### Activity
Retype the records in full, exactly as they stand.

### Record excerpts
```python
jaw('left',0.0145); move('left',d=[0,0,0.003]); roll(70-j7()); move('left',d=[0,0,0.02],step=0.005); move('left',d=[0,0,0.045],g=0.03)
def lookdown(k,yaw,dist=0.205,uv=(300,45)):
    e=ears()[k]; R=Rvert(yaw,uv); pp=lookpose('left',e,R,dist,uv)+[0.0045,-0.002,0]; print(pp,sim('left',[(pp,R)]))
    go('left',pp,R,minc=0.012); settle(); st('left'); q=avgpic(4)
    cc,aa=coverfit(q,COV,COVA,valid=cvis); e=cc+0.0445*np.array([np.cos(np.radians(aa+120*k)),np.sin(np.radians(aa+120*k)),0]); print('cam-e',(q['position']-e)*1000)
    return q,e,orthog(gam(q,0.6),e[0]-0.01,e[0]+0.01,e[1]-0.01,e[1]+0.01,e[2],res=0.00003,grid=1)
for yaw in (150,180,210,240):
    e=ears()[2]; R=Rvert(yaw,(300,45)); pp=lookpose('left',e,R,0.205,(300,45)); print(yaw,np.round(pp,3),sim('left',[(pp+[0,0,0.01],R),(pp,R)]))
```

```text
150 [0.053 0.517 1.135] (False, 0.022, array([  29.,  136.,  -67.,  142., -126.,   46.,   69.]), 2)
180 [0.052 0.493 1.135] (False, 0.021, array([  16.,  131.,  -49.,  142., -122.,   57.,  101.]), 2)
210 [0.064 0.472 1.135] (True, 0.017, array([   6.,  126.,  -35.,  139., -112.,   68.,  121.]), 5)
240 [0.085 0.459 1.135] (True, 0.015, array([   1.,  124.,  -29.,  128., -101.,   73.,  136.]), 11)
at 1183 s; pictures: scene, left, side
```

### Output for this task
```python
jaw('left',0.0145); move('left',d=[0,0,0.003]); roll(70-j7()); move('left',d=[0,0,0.02],step=0.005); move('left',d=[0,0,0.045],g=0.03)
def lookdown(k,yaw,dist=0.205,uv=(300,45)):
    e=ears()[k]; R=Rvert(yaw,uv); pp=lookpose('left',e,R,dist,uv)+[0.0045,-0.002,0]; print(pp,sim('left',[(pp,R)]))
    go('left',pp,R,minc=0.012); settle(); st('left'); q=avgpic(4)
    cc,aa=coverfit(q,COV,COVA,valid=cvis); e=cc+0.0445*np.array([np.cos(np.radians(aa+120*k)),np.sin(np.radians(aa+120*k)),0]); print('cam-e',(q['position']-e)*1000)
    return q,e,orthog(gam(q,0.6),e[0]-0.01,e[0]+0.01,e[1]-0.01,e[1]+0.01,e[2],res=0.00003,grid=1)
for yaw in (150,180,210,240):
    e=ears()[2]; R=Rvert(yaw,(300,45)); pp=lookpose('left',e,R,0.205,(300,45)); print(yaw,np.round(pp,3),sim('left',[(pp+[0,0,0.01],R),(pp,R)]))
```

```text
150 [0.053 0.517 1.135] (False, 0.022, array([  29.,  136.,  -67.,  142., -126.,   46.,   69.]), 2)
180 [0.052 0.493 1.135] (False, 0.021, array([  16.,  131.,  -49.,  142., -122.,   57.,  101.]), 2)
210 [0.064 0.472 1.135] (True, 0.017, array([   6.,  126.,  -35.,  139., -112.,   68.,  121.]), 5)
240 [0.085 0.459 1.135] (True, 0.015, array([   1.,  124.,  -29.,  128., -101.,   73.,  136.]), 11)
at 1183 s; pictures: scene, left, side
```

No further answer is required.